А как искрометно читал Иосиф Львович “стихи наоборот”. Не успеешь произнести фразу, тотчас без остановки проговаривает услышанное наоборот. Это его умение подметил Лев Аннинский, статья которого о Гринберге, кажется, юбилейная, в 1986-м, так и называлась: “Яицакифину”8.

Однажды без передышки прочитал — я свидетель — онегинские строфы, начиная с “Мой дядя…”, точно стоял с томом Пушкина перед зеркалом, считывал текст и сохраняя ритм: Ливарп хынтсеч хымас ядяд йом, / Гоменаз уктуш в ен адгок, / Ливатсаз ябес тажаву но / Гом ен тамудыв ешчул и. / Ремирп оге… — Удивительно: звучат точно на… иврите!

Прекрасно знал русскую запретную литературу — Мережковского, Гиппиус… — все изданные в России ее книжки были собраны в уникальной его библиотеке: раритетные книги прятались во внутреннем ряду самых верхних книжных полок.

Еще вчера важными персонами были книготорговцы из “Лавки писателя” на Кузнецком Мосту, главная среди них — Кира Викторовна: как не умилостивить ее, не расположить всеми возможными способами ради того, чтобы купить желанную книгу, подписаться на собрание сочинений, — порой выстаивались длинные очереди. Книги были страстью Иосифа Львовича, которую не делил ни с кем. До сих пор не пойму, как это разрешил Гасану, тогда совсем мальчишке, пользоваться его библиотекой? Ему единственному доверял.

Иосиф Львович умел находить путь к сердцу “нужных людей” по доброте натуры (но — соблюдая дистанцию!), любил — без заискивания — оказывать внимание тем, с кем общался. А в праздники писал сотни поздравлений от руки мелким убористым почерком вкривь и вкось — не формальная отписка, а каждому найти предназначенные именно ему слова; заметив мое удивление, когда застал его за составлением списка: “Важно никого не забыть”.
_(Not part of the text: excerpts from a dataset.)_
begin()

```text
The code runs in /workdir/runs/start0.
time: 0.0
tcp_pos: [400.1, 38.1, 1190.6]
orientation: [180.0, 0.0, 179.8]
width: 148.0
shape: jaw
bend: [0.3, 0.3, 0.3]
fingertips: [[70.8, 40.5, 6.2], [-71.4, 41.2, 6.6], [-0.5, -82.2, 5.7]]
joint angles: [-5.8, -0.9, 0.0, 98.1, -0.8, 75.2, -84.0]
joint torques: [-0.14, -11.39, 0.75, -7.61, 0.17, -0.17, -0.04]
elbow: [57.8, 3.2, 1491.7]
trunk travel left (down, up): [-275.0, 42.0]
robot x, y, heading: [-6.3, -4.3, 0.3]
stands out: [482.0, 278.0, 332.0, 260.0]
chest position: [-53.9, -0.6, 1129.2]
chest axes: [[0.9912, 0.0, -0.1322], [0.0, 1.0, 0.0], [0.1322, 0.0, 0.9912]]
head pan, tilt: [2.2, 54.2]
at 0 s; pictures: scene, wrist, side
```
Такой же строгий, даже регламентированный характер носили общения их со знакомыми. Летом на даче, куда выезжали с мая по сентябрь, по тем же заранее составленным спискам устраивали званые обеды, непременно сочетая гостей старых и новых, с учетом их вкусов, пристрастий, “совместимости”. И что приготовить: Лариса Владимировна пекла пироги, они торжественно на противне выносились к гостям, ароматные и румяные. Устраивались чаепития под навесом. Потом — неспешная прогулка по писательскому городку, это было в те годы принято, и ничто не мешало: машины — лишь изредка. У Гринбергов мы познакомились со многими писателями, критиками, юной четой Шайтановых, Игорем и Олей, с которыми дружны по сей день.
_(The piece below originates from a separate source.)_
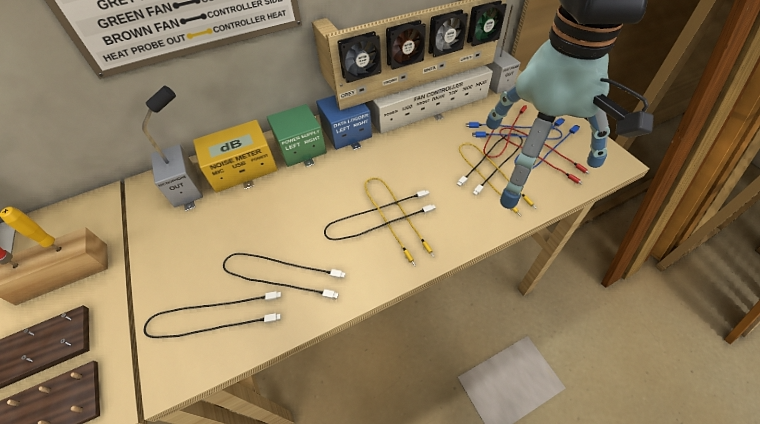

Иосиф Львович любил заниматься национальными нашими литературами, и жаль, что не спросил его тогда, почему, тем более что предпочтение он отдавал, помимо грузинской, и азербайджанской. Ни одно обсуждение в Союзе писателей, а такое часто — Декады, Дни, Недели… не обходилось без его участия, тут были обязательность, обстоятельность, добросовестность. Однажды Иосиф Львович дал почитать большую статью об азербайджанской поэзии, написанную на основе русских переводов + я время от времени снабжал его подстрочниками, — и тут я не без удивления заметил, как верно уловил он общую направленность поэзии, и не только нашей: ее леность мысли, беглость взгляда, вялость чувств.

…Вот уж совпадение: Лариса Владимировна была родом из Баку — связующая нашу дружбу-союз нить. Отец ее, тоже бакинец, был православным священником, известным как о. Владимир, служил в соборе Александра Невского, чьи золотые купола виднелись из окон нашего коридора. Мне было пять лет, когда стали рушить собор, отчетливо помню, как грохотал трактор и, рыча, тянул трос, петлей наброшенный на мощный оградный столб, дабы его свалить. Впрочем, в свое время собор был построен на месте мусульманского кладбища в Баку, — историческое нагромождение варварств, прямо как в Иерусалиме... На территории собора была лужайка, помню высокую — с учетом моего детского роста — зеленую траву, и я пасу, запечатлелось в памяти, белого-белого ягненка с красными, как бант на его шее, глазами: ягненок куплен, это из позд­него разумения, к Курбан-байраму, празднику жертвоприношения. Который век повторяется обряд в честь Божьего дара, ниспосланного Ибрагиму-Аврааму во спасение его первенца Исмаила (так у мусульман). И по сей день бытует распространенная в Азербайджане поговорка о гостеприимстве — метафора встречи дорогого гостя: “Да зарежу у ног твоих барашка!” (Это на самом деле так, а не просто крылатая фраза).

Лариса Владимировна любила вспоминать этот праздник, у меня была тетрадь с ее “бакинскими” рассказами, искал — не нашел, затерялась в беспорядочном моем архиве. Но запомнил, не идет из ума картина, описанная Ларисой Владимировной: в Курбан-байрам во двор мечети кто-то бросил окровавленную голову, но не баранью, а… свиную, “поганую”, и слух был пущен, что это — дело рук армян; может, так и было на самом деле, что царская охранка именно армянину-“бомбисту” поручила провокатор­скую роль… — о, как нещадно бакинцы резали друг друга! “Непременно напишите об этом, — мне Лариса Владимировна, но тут же, оборвав себя: — Хотя кому сегодня интересно это прошлое, у нас ведь дружба народов, не так ли, Юзик (называла Иосифа Львовича)?” Не столько вопрос, сколько утверждение.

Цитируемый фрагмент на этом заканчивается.